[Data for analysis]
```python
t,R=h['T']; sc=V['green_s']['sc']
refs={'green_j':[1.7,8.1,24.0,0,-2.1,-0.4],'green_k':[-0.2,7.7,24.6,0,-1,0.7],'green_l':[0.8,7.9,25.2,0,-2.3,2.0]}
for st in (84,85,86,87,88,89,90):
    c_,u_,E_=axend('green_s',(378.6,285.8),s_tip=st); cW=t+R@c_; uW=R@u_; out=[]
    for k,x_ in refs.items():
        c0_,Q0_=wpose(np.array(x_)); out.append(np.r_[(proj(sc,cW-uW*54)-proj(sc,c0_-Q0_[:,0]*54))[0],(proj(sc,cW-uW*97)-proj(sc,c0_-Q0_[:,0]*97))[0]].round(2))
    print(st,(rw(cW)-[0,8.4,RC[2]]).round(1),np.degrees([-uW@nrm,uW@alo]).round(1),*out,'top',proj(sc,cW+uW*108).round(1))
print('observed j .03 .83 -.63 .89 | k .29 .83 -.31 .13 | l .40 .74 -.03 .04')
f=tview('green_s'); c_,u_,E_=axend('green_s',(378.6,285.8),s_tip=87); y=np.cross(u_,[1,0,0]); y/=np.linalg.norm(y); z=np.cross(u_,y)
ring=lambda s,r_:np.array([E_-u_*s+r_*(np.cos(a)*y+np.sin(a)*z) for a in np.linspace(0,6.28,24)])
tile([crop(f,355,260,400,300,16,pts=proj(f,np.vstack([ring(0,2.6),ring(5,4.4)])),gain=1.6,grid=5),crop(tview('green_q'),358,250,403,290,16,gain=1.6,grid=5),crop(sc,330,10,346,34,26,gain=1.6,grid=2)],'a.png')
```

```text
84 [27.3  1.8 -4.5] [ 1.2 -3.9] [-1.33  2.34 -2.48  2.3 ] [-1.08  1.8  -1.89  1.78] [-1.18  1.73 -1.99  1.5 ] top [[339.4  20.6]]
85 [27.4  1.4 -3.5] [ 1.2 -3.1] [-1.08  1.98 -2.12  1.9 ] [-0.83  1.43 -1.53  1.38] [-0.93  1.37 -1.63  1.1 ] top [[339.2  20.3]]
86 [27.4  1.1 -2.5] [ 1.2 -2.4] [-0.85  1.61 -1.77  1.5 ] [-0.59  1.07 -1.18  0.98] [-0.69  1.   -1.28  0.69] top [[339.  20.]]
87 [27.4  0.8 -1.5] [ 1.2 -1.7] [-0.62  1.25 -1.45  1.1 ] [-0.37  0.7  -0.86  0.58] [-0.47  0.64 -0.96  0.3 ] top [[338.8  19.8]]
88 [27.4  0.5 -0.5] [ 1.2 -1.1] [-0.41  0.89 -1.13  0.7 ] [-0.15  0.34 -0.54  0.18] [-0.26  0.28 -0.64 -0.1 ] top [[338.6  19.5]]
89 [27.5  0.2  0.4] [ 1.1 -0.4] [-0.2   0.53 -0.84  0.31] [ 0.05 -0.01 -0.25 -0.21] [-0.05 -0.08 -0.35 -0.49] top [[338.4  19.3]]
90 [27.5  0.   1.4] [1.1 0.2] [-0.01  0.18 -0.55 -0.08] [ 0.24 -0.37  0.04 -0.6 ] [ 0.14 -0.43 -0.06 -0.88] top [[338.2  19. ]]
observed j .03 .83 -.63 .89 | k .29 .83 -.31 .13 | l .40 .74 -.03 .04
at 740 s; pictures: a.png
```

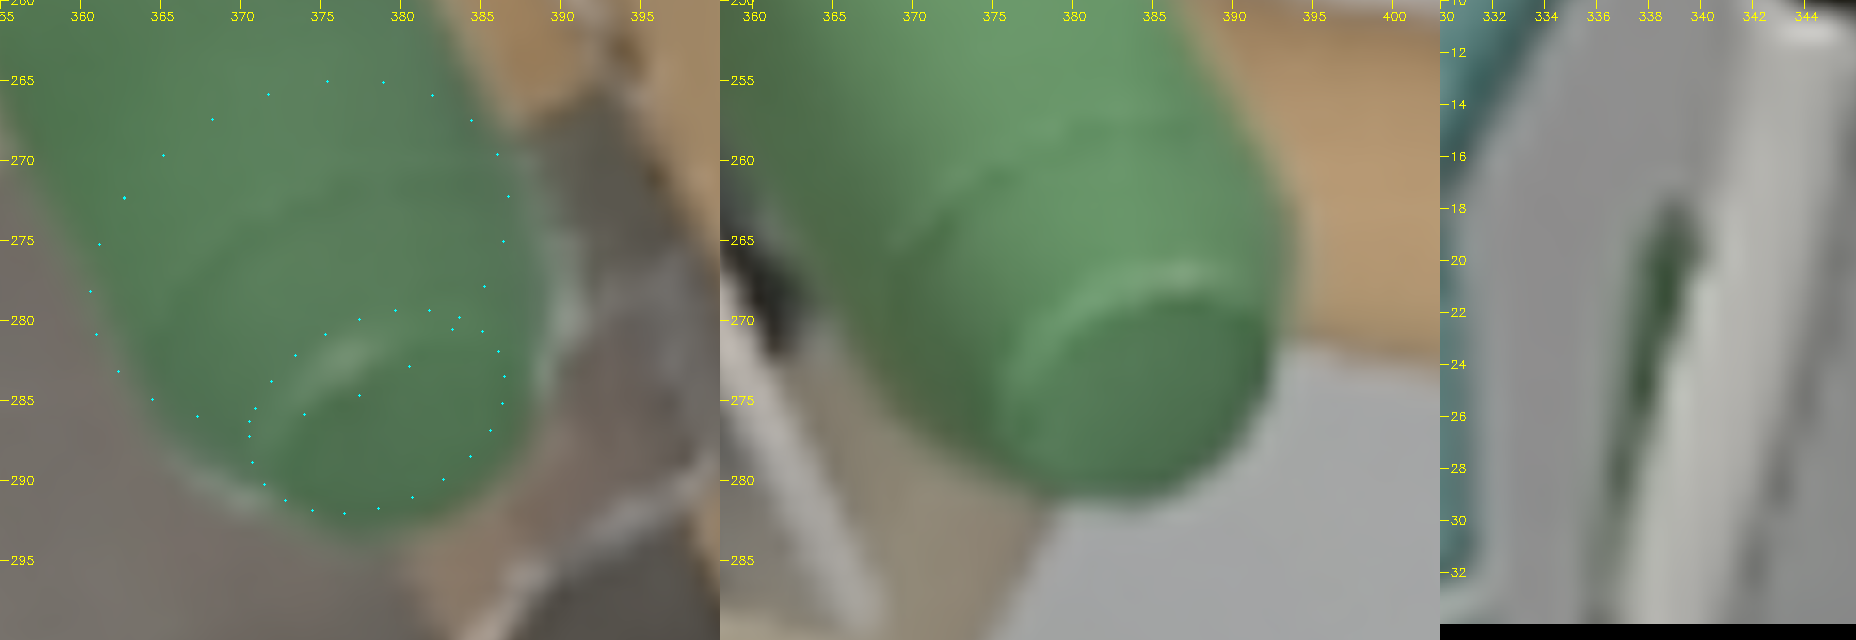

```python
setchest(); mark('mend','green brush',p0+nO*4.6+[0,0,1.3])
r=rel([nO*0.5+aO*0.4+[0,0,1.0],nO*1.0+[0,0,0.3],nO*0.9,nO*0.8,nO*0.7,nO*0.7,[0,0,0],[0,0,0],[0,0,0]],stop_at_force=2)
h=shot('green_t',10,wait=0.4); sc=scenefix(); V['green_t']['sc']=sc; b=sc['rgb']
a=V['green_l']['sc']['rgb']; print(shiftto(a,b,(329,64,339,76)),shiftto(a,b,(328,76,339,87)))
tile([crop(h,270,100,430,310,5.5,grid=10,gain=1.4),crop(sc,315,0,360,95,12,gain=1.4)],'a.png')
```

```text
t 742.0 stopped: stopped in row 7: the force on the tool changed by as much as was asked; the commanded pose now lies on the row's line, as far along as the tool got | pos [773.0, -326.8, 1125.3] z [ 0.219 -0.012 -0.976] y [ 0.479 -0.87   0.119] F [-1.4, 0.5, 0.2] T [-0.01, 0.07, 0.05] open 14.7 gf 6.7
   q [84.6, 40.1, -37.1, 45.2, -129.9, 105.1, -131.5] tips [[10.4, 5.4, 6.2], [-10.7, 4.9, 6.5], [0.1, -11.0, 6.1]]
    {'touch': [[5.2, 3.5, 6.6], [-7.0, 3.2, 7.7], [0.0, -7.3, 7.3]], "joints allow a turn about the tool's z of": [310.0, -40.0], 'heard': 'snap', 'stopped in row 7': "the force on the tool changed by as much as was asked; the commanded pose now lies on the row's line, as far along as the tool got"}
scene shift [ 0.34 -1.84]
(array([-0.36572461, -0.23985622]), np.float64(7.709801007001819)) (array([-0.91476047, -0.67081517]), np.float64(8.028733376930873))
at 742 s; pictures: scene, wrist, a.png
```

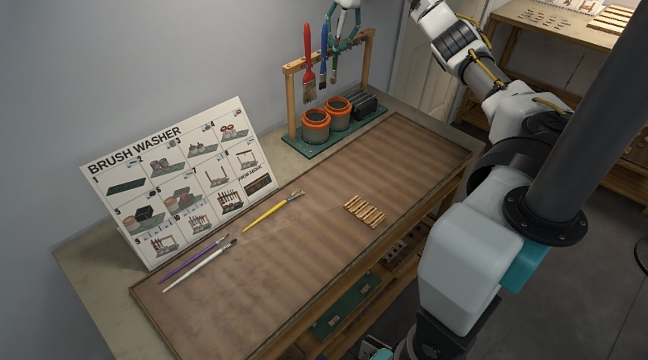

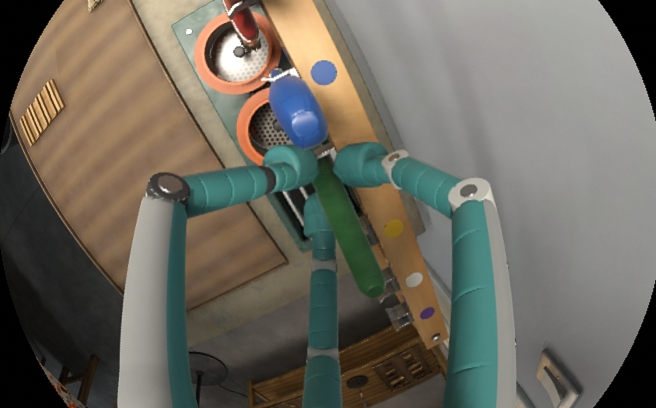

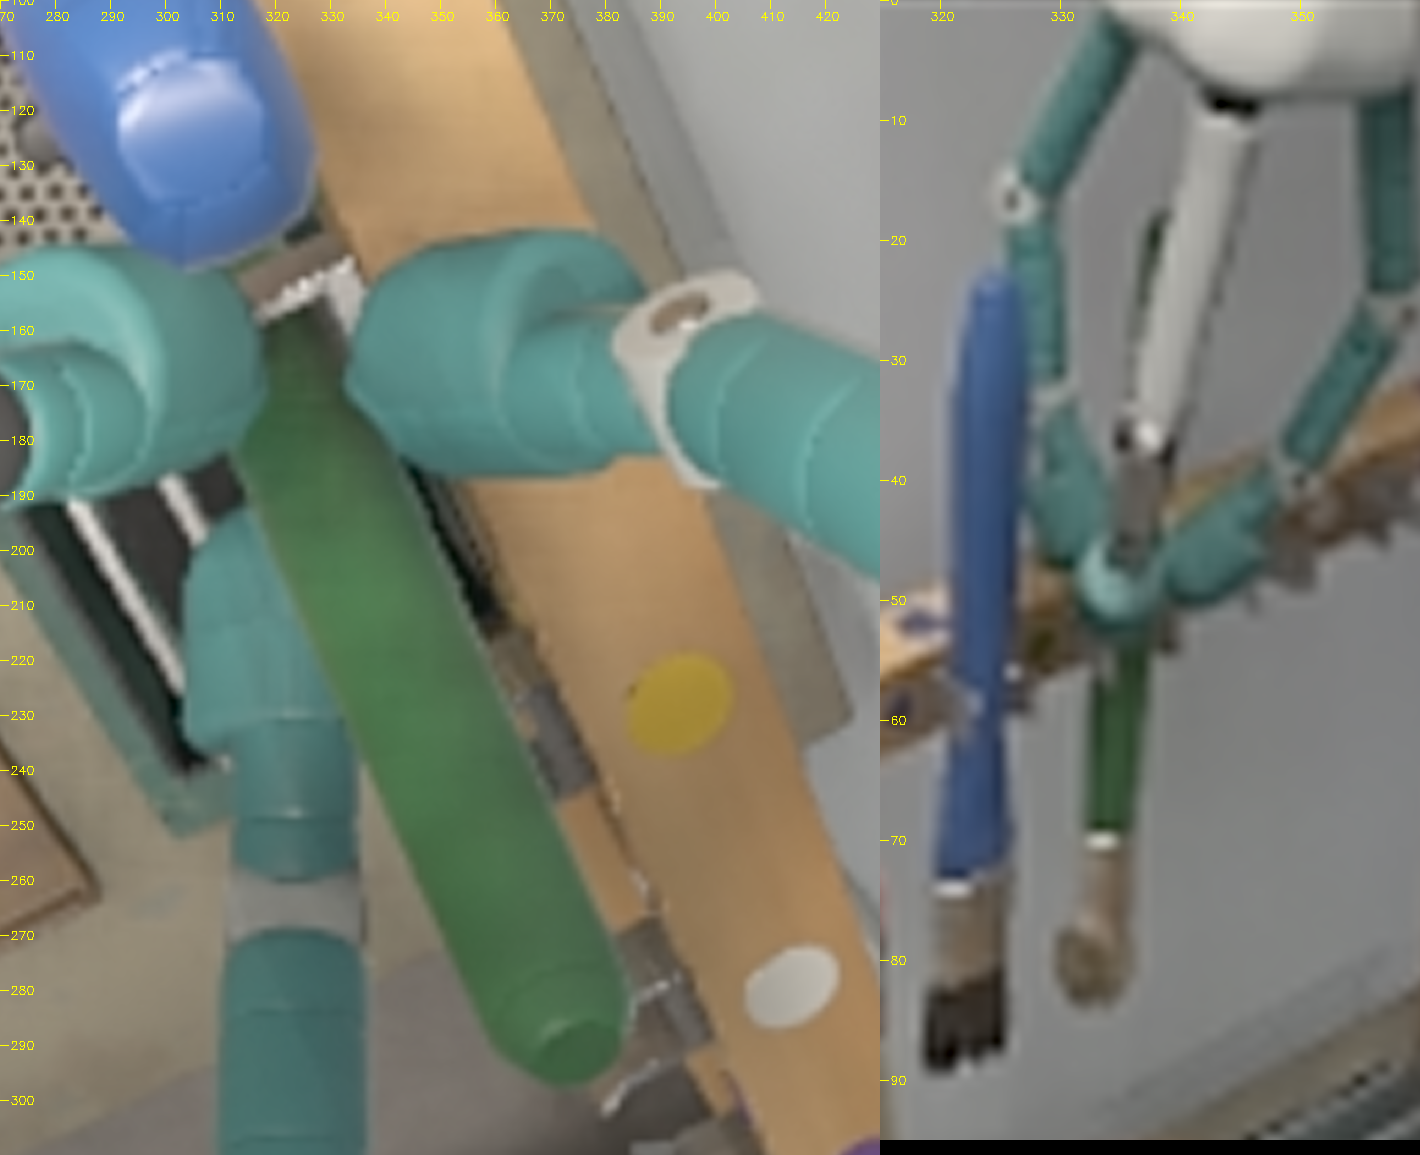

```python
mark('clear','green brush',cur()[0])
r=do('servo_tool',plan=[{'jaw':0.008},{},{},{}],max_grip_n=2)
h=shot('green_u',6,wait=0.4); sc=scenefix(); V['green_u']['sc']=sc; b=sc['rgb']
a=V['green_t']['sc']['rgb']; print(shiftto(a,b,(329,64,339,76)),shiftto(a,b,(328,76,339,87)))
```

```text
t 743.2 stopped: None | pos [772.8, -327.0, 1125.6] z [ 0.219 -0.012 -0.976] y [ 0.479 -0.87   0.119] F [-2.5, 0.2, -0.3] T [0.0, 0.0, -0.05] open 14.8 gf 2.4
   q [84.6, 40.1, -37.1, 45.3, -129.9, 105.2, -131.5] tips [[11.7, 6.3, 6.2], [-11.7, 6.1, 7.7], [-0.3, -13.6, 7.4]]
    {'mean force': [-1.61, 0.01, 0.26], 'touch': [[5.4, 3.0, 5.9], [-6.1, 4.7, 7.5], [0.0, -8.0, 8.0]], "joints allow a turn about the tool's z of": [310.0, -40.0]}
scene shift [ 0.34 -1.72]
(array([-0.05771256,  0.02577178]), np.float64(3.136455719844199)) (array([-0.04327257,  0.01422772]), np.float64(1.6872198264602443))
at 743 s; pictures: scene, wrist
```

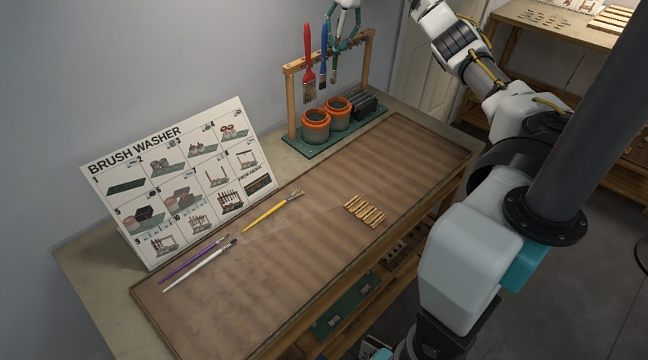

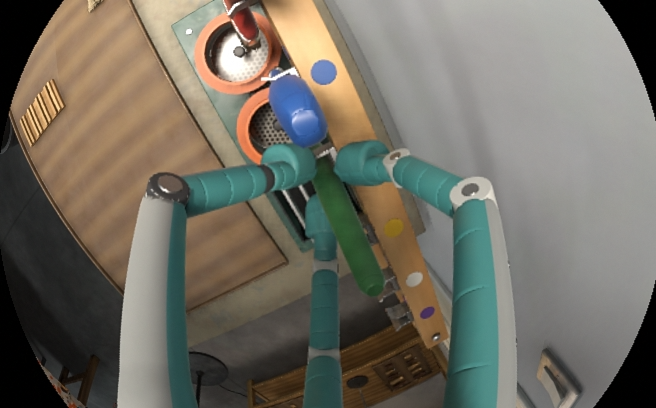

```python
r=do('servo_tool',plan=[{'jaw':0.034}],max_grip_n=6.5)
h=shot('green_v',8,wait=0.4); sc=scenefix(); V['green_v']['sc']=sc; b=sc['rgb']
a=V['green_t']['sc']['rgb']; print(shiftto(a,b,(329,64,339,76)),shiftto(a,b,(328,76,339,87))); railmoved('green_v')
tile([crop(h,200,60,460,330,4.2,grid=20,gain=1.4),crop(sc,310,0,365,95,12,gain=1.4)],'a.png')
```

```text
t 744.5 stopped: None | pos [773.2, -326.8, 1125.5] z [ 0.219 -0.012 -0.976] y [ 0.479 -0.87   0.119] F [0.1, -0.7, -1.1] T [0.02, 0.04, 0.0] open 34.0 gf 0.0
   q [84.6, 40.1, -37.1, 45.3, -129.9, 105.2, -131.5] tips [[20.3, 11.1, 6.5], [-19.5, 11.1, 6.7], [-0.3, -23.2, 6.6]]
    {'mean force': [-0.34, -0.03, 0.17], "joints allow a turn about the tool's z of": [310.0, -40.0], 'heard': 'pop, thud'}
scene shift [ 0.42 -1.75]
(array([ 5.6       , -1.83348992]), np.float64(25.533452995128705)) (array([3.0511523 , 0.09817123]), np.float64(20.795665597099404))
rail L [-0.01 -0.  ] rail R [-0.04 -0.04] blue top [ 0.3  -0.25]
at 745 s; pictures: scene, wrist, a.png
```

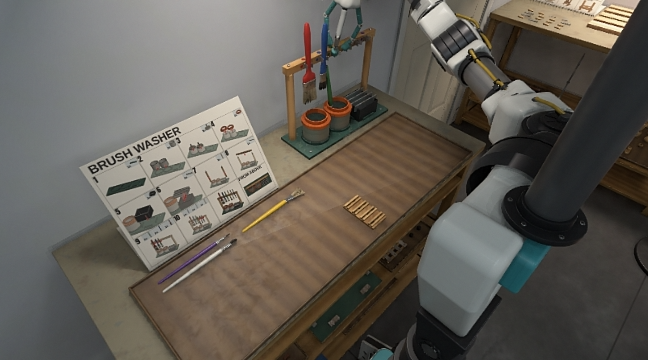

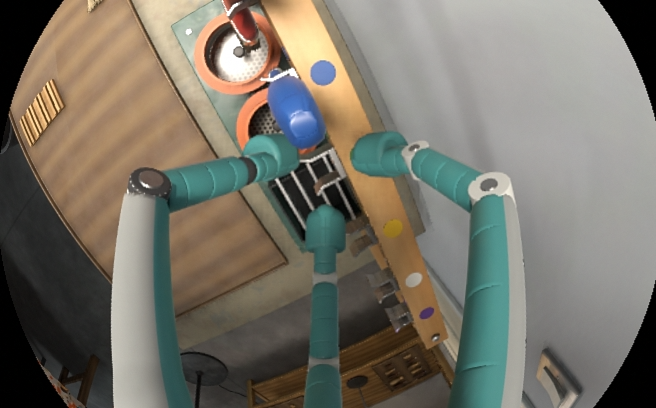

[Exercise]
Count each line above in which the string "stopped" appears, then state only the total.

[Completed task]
4